Sesekali mulutnya terdengar mengecap karena saking semangatnya mengunyah makanan. Butiran keringat turun perlahan dari pelipisnya. Pedasnya sambal ajaib membuat nafsu makannya semakin bertambah. Belum lagi rasa rendang yang menurutnya unik dan khas masakan Minang Kabau itu memang perlu diajungi jempol. Ia sudah tidak meragukan lagi rasa rendang yang dipesannya.

Nasi dan lauk-pauk sudah ludes. Pindah ke dalam perutnya. Menyisakan piring plastik yang di atasnya berserak sisa sambal karena perutnya tidak lagi kuat menahan rasa pedas yang ditawarkan. Diseruputnya es teh yang tadinya dibiarkan menguap. Napasnya tak beraturan lantaran menahan pedasnya sambal ajaib yang membuatnya ketagihan untuk memesan makanan di Pondok Salero.

Direbahkan punggungnya ke dinding kursi plastik.
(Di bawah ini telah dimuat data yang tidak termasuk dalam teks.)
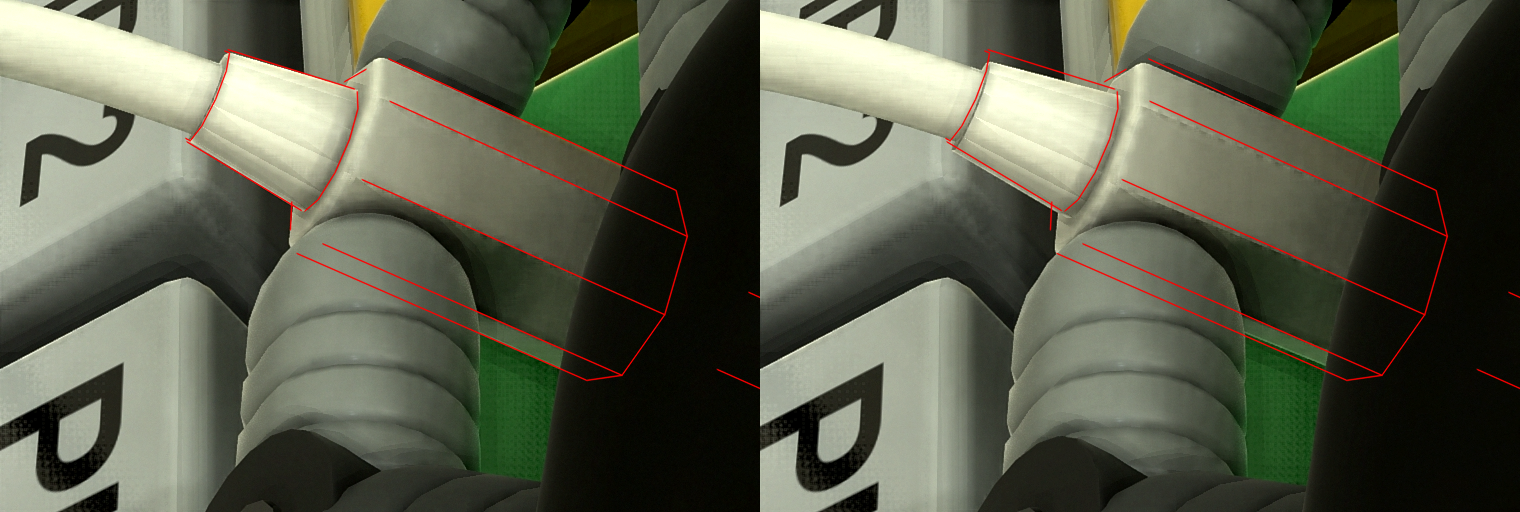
Perut yang kenyang telah membuatnya lupa tentang uangnya yang kurang untuk membayar makanan yang barusan dipesan.

Kipas angin yang tergantung di langit-langit ruangan menawarkan hawa sejuk yang mengantarkannya ke alam mimpi. Matanya yang semakin lama terasa berat untuk tetap terbuka akhirnya tertutup rapat. Ia tertidur dalam keadaan kenyang. Tak sadar jikalau sedari tadi pemilik warung terus mengamati gelagatnya dari balik meja kasir.
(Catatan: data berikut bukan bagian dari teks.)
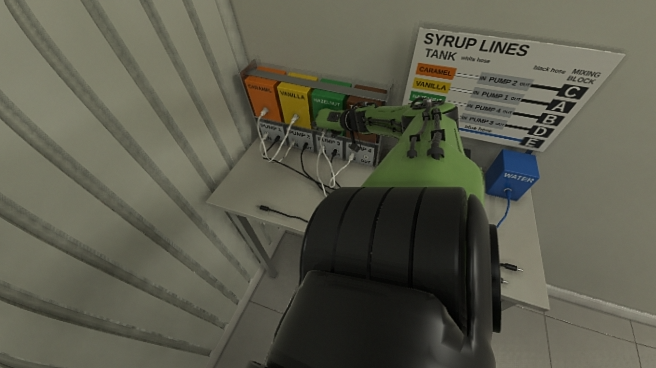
Seorang lelaki yang berumur lima puluhan memanggil salah seorang karyawannya. Ia kemudian membisikkan sesuatu sembari melirik ke arah Fadil yang sedang tertidur sambil memeluk perutnya sendiri.

“Tolong bangunkan Bapak yang tertidur di meja paling pojok. Kasihan pembeli lain yang tidak mendapatkan tempat duduk.”
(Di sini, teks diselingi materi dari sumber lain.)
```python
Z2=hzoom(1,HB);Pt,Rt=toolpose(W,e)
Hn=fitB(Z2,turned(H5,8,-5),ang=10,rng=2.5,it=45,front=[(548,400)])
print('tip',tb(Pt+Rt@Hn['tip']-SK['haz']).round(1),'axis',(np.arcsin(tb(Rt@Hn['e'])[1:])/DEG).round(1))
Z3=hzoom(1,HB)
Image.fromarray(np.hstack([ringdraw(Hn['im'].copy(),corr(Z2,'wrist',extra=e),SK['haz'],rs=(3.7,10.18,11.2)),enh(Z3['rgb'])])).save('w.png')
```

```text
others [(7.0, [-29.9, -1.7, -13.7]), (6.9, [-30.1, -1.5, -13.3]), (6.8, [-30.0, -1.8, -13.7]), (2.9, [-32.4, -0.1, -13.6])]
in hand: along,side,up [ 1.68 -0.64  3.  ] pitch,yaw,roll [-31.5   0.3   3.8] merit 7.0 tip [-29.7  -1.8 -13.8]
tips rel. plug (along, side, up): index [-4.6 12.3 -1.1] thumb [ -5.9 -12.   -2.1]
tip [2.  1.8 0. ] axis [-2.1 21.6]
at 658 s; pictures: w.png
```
Pelayan itu mengangguk. Pelan sekali kakinya melangkah menuju bangku paling pojok. Dilihatnya sosok yang sudah beberapa kali membeli makan di tempatnya bekerja. Mulanya pelayan itu membereskan piring dan juga gelas bekas makanan yang dipesan Fadil. Ia semakin ragu hendak mengusir pemuda yang tampaknya miskin itu dari warung. Menurutnya, di luar itu panas. Belum lagi polusi udara yang ditimbulkan oleh asap kendaraan yang hilir-mudik, memadati jalan.

“Pak, mohon maaf sudah mengganggu,” ujar pelayan sembari menepuk-nepuk pelan pundak Fadil.

Fadil yang merasa pundaknya disentuh orang lain segera membuka mata. Mendapati pelayan yang mengenakan kemeja putih dengan bawahan celana hitam polos. Ia memakasakan diri untuk tetap tersenyum.